Without a word Michael would turn to Lydia, or she toward him, and with
a whoop they would preempt the day's pursuit and set out for ice. At
the sight of Dan Kilkenny's brood, the iceman would toss out an extra
block, the surplus ice arcing toward the street in a dream of captured
light before exploding into frozen bliss on the cobbles. Decorum was
traded for the fleeting comfort of ice pressed into the perfect place.
Frozen shatterings found their way into mouths, inside shirts and
dresses, ears, shoes and underwear, under chins, and atop closed eyes.
Ice was nestled into the hollows of throats and hammocked by the webbing
between fingers and toes. Ice bent the iron rule of summer for a few
precious moments before the heat clamped down again.
For ten years, this was enough. Then in fifth grade, Lydia saw a city
map and realized her entire world was a mitten dangling from Boston's
sleeve. The hazy destination of the morning drays acquired focus. Across
the bridge lay Boston Common and the swan boats of the Public Garden.
Across the bridge lay Washington Street--the longest street in all New
England--which began like any other but then continued south, a single,
determined thread of cobblestone that wove itself through every town
from Boston to Providence. Once Lydia saw Washington Street she knew she
could not allow it to exist without her.
She had imagined Washington wide like West Broadway but instead it was
narrower, its buildings taller. On Washington, men in blazers and
boaters strutted three and four abreast and bustled women drifted
cloudlike between shopwindows. The air on Washington smelled neither of
factories nor piers but of occasional cigar smoke and wafting perfume.
The buildings--with their marble façades and grand entranceways and
their seemingly endless layers of arched windows--resembled fancy
wedding cakes. On Washington Street there was not a clothesline in
sight, not a single vegetable or fish man. Striped awnings stretched
proudly above showcase displays of objects Southie had never seen: a
silk opera gown with black glass buttons, a set of tortoiseshell combs,
a rocking horse with a mane of real hair. Lydia turned toward
Michael--whose trolley fare she had provided from a cache of saved
pennies, their passage across the Broadway bridge her eleventh birthday
present to herself--and announced this was her future.

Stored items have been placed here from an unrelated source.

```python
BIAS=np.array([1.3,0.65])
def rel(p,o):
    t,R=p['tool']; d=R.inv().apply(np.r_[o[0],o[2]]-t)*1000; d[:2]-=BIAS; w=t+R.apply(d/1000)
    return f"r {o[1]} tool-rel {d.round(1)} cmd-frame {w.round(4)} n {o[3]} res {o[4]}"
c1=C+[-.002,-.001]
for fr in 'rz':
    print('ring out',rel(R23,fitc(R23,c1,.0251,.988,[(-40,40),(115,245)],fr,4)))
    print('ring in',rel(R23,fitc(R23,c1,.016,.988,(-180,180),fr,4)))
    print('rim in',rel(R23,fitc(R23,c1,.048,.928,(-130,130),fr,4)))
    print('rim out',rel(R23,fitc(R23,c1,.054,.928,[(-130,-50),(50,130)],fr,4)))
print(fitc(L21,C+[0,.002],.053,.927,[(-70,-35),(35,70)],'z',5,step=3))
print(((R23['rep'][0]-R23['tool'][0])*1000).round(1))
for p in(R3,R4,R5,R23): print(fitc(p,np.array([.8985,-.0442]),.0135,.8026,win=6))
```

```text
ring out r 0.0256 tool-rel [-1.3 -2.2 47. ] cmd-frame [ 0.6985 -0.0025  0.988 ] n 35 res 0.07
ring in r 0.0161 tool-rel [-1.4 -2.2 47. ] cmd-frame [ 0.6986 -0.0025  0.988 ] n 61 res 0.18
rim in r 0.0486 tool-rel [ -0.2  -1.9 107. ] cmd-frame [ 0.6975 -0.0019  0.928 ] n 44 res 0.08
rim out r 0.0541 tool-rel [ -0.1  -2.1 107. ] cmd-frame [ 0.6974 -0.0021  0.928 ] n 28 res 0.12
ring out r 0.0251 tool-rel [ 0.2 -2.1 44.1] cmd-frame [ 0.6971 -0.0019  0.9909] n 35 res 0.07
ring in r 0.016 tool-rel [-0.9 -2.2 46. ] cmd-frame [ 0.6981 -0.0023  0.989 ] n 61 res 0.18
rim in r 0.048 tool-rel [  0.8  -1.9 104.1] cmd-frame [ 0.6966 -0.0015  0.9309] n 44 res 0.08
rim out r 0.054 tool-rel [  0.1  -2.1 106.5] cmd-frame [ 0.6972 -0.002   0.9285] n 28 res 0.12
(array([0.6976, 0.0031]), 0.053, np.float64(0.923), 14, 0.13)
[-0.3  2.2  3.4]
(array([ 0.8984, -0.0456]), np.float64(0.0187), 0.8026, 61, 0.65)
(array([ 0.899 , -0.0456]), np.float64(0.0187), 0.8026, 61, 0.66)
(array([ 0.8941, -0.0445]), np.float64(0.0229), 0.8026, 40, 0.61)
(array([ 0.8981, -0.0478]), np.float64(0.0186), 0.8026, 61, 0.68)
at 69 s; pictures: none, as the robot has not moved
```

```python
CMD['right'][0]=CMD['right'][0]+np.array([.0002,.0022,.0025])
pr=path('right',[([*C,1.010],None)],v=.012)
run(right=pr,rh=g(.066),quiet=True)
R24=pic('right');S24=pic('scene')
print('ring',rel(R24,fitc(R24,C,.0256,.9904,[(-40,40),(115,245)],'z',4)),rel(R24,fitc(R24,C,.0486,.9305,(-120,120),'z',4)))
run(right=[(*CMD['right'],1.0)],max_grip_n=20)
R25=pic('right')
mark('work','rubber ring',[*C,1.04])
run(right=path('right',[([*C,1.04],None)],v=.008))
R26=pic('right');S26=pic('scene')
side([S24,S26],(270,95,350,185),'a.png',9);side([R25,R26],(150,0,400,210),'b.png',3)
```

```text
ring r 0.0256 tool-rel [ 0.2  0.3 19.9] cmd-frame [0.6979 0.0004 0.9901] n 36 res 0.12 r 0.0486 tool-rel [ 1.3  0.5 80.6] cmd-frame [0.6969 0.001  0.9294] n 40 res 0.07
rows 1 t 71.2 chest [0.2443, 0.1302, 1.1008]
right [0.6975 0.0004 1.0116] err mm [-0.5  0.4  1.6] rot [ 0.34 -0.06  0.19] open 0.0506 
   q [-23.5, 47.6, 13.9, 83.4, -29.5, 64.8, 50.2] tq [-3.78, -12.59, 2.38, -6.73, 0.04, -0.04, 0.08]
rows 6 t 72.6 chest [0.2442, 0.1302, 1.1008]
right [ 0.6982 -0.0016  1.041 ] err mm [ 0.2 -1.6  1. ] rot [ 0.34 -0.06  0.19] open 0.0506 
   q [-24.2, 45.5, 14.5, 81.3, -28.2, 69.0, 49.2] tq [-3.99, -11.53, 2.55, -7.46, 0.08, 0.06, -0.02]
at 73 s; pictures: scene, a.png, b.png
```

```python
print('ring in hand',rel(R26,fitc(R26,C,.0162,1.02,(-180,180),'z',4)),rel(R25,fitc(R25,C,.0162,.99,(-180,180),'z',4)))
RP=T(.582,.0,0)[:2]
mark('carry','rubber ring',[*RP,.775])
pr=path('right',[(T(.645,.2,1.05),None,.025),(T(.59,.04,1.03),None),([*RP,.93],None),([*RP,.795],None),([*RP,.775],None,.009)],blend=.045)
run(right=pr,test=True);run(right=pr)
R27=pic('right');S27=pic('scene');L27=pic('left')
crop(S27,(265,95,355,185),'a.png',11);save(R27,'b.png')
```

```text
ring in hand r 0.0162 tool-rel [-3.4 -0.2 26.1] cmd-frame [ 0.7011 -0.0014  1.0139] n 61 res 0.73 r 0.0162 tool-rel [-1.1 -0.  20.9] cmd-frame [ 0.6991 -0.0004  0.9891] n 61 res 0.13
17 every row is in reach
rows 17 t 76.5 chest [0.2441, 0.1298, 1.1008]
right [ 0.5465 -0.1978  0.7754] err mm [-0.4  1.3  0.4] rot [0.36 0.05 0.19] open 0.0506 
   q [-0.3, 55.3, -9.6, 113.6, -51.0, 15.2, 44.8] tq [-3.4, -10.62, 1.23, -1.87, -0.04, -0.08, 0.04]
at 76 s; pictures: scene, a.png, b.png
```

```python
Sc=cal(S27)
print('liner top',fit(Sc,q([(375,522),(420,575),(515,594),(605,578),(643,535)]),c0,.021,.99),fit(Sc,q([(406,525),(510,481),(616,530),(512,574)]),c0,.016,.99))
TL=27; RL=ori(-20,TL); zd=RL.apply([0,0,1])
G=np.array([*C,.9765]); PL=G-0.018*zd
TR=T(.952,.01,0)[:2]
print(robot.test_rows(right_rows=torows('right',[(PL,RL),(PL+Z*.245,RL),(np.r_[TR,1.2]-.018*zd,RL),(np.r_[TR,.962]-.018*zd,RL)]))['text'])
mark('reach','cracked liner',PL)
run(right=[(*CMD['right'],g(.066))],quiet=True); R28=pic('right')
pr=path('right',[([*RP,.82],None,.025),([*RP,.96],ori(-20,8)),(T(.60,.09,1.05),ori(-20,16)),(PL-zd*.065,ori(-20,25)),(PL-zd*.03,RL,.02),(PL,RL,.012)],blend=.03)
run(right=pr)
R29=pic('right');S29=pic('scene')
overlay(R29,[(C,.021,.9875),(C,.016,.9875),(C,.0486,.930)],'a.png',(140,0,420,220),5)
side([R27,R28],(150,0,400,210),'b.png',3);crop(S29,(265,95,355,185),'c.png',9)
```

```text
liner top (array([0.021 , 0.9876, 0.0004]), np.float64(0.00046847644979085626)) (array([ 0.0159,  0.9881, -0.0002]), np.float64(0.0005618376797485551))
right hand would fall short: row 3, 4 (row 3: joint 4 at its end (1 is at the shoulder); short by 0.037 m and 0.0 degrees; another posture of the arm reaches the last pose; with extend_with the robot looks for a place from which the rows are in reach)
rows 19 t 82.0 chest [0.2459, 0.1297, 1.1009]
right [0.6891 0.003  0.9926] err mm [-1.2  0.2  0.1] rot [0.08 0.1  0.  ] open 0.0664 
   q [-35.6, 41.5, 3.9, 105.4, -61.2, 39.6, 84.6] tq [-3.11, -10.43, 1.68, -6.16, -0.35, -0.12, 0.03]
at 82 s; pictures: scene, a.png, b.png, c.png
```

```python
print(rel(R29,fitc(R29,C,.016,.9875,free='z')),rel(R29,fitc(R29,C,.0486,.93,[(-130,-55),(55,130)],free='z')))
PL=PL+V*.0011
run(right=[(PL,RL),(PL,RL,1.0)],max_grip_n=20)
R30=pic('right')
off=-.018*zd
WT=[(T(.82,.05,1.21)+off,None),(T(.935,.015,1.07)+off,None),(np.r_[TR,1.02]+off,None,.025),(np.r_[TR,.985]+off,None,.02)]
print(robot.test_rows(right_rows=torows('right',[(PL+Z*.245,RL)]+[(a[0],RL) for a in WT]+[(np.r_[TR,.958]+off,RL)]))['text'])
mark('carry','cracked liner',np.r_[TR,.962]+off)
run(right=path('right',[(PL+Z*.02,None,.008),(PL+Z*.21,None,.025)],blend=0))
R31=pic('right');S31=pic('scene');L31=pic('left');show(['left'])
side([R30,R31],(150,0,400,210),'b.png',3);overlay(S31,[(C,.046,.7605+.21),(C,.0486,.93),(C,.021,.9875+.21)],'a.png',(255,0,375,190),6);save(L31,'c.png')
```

On graduating eighth grade, when her girlfriends found jobs behind
sewing machines, Lydia rode to Washington Street alone and procured a
position in the stockroom of Gilchrist's department store. Now every
morning she had to wake before the drays in order to be waiting for the
streetcar. During dreary hours of inventory and reshelving, her resolve
to work on the far side of the bridge would falter, but her doubts
vanished whenever she was called onto the gleaming sales floor. Walking
among the wonders of the display rooms, she would calculate the weeks of
salary required to purchase a beaded French chapeau or the impossible
amount of roast ham that could be eaten in lieu of one opal earring.
Rather than discouraging her, these extreme calculations bred optimism.
Once she was promoted to sales, she hoped eventually to save enough so
that she too could point to one of those fantastical objects and have it
delivered into her outstretched hand.
Excerpted from Wickett's Remedy by Myla Goldberg Copyright © 2005 by Myla Goldberg. Excerpted by permission of Doubleday, a division of Random House, Inc. All rights reserved. No part of this excerpt may be reproduced or reprinted without permission in writing from the publisher.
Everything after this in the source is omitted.